Document Type

Article

Publication Date

6-9-2026

Comments

This article is the author’s final published version in Blood Advances, Volume 10, Issue 11, 2026, Pages 3960-3965.

The published version is available at https://doi.org/10.1182/bloodadvances.2025019400. Copyright © 2026 American Society of Hematology.

Abstract

The Cure Sickle Cell Initiative (CureSCi), created by the National Heart, Lung, and Blood Institute, has developed data standards to increase interoperability and meta-analysis of studies specifically investigating gene therapy for sickle cell disease (SCD). The aims of the CureSCi Common Data Elements (CDE) initiative are to facilitate the development of safe, effective, and accessible gene therapies. Five working groups (WGs) comprising people living with SCD, stakeholders, clinicians, and researchers reviewed current definitions used for SCD clinical studies, including those from the American Society of Hematology, US Food and Drug Administration, PhenX catalog of consensus measures for phenotypes and exposures, and others. The WGs met over 1.5 years to develop a comprehensive list of defined data points and variables recommended for any gene therapy clinical trial that incorporated feedback from a 60-day public review period. The SCD CDEs are publicly available on the CureSCi (curesickle.org/datatools-overview) and the National Institutes of Health (NIH) Repository (cde.nlm.nih.gov/home) websites.
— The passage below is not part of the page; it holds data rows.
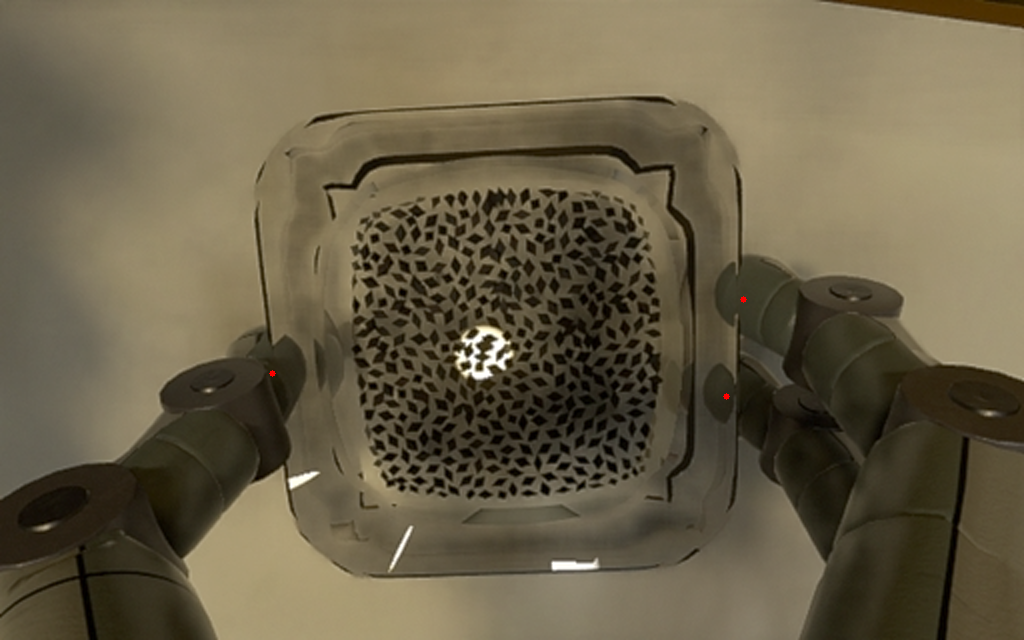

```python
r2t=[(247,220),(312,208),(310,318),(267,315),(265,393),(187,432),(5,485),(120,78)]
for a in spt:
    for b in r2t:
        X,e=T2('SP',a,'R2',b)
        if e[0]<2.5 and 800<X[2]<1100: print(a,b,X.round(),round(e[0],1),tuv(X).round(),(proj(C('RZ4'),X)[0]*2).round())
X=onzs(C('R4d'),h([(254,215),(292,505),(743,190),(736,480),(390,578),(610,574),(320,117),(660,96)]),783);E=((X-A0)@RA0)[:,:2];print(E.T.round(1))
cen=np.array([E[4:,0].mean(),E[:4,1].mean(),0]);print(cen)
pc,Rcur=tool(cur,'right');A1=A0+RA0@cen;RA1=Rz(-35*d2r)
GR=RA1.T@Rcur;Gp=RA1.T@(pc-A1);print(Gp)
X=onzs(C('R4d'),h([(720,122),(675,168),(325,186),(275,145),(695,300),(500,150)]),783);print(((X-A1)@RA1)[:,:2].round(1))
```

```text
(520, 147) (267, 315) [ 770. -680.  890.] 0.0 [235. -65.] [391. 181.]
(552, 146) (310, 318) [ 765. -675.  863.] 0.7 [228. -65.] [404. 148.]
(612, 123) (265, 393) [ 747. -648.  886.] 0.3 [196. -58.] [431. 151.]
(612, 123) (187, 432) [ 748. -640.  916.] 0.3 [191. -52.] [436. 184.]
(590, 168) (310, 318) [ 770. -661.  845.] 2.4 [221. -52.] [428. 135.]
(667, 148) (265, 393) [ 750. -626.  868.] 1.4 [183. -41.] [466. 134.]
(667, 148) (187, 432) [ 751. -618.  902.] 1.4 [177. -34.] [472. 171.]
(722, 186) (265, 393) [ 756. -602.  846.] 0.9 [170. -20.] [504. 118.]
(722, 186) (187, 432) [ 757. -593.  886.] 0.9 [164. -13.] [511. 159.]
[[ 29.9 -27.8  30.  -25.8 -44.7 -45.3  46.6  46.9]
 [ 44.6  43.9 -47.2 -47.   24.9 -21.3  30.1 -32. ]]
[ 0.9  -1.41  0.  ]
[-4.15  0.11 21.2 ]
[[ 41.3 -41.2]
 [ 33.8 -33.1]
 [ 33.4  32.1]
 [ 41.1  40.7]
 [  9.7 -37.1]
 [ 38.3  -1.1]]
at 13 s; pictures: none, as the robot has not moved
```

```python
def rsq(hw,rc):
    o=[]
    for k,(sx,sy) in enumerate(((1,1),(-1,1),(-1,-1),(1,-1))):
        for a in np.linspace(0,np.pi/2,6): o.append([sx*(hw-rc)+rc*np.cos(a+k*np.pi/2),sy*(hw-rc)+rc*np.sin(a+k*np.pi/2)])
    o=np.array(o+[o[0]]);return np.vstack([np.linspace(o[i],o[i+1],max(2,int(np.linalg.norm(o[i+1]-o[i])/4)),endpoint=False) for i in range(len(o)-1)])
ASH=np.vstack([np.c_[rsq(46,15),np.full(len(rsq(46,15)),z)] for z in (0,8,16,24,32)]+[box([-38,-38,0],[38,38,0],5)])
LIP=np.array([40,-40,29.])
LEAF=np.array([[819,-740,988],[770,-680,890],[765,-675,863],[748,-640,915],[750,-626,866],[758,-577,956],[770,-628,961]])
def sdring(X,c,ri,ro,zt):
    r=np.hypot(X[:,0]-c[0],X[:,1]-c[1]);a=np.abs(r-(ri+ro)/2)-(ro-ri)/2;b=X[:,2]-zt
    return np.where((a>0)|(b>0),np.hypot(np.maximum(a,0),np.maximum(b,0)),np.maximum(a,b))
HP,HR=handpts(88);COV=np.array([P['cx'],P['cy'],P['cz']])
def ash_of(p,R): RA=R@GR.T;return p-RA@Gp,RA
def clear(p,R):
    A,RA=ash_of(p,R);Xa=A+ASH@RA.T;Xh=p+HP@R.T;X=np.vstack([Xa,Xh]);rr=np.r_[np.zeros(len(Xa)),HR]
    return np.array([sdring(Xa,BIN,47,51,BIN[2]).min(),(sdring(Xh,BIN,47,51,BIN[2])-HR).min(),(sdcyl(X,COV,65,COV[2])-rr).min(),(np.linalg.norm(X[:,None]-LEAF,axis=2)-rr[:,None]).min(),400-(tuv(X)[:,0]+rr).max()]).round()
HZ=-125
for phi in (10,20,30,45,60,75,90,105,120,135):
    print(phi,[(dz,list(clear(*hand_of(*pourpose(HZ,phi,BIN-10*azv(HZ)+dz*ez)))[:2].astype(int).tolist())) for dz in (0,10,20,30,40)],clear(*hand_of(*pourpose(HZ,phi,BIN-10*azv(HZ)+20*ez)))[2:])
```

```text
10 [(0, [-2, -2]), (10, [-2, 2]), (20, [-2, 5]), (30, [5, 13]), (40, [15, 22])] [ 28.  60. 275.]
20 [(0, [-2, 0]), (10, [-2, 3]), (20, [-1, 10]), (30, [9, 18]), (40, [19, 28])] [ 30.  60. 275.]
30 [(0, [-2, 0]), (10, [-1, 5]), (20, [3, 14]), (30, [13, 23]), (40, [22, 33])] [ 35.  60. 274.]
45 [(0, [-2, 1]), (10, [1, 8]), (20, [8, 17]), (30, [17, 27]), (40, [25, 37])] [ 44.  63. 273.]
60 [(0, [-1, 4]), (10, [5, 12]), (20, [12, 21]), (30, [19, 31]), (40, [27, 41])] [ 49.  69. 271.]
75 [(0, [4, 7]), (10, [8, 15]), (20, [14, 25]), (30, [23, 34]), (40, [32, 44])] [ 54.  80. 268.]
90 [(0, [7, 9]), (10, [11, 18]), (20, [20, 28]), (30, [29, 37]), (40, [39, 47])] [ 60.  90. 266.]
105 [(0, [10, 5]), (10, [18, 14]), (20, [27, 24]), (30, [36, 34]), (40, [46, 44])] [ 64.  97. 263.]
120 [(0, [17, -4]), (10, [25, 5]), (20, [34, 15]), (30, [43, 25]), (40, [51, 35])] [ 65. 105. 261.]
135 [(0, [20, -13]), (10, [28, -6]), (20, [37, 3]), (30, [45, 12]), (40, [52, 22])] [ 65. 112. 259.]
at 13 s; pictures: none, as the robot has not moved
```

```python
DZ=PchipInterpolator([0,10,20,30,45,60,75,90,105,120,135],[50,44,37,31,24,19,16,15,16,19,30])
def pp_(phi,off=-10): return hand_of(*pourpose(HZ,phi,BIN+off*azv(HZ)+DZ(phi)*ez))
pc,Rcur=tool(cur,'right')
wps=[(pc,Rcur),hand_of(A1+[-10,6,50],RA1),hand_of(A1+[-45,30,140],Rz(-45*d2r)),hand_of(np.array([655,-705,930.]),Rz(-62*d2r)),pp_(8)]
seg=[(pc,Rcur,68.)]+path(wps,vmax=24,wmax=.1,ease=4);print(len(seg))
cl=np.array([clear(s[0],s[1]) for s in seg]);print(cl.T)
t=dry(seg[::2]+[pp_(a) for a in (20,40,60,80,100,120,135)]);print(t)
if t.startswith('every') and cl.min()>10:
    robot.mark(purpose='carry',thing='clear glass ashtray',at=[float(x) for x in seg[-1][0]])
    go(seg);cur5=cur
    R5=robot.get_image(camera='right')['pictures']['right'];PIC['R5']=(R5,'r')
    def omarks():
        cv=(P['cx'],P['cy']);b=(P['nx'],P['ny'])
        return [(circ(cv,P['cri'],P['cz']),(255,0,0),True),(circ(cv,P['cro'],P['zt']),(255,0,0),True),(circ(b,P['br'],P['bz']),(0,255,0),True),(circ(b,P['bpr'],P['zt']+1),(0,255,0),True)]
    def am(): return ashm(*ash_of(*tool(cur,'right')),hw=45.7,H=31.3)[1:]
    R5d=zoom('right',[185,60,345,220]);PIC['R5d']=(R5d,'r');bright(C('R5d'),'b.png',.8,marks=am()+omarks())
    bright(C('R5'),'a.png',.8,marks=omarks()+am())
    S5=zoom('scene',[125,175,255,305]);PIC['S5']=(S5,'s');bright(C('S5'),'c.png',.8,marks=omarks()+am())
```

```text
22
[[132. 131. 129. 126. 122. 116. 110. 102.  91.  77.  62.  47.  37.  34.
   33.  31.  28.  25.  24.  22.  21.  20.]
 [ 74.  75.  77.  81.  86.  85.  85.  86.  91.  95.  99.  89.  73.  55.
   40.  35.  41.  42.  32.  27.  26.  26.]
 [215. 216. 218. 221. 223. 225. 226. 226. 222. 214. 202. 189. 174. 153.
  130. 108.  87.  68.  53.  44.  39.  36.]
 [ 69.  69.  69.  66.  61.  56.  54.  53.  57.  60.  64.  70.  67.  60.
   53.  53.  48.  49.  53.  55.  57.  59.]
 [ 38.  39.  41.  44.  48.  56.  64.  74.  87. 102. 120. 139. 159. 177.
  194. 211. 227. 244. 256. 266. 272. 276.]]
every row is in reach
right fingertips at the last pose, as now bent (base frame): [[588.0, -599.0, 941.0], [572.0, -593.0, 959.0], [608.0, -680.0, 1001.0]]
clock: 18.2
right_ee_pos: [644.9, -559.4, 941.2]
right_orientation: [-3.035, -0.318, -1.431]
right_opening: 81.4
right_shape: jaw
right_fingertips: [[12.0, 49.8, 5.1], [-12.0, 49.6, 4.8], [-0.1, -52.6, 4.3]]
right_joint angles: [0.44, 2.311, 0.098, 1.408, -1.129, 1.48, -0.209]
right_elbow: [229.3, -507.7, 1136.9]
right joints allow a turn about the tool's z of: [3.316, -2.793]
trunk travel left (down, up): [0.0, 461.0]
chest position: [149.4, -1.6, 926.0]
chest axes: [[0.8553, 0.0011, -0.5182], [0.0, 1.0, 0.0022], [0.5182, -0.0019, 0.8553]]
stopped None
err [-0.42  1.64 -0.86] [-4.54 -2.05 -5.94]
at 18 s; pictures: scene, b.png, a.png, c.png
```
In addition to data elements, there are 42 instrument recommendations, including those from the Patient-Reported Outcomes Measurement Information System and NIH Toolbox, and 49 template case report forms for various stages of a study (eg, demographic, disease history, treatment, and outcome). CureSCi data element recommendations build upon current consensus data elements and facilitate the start-up of multicenter clinical research efforts. This standardized set of clinical research recommendations will increase the ability to compare outcomes across studies, increase data quality, and help educate new clinical investigators in the field of SCD gene therapy research.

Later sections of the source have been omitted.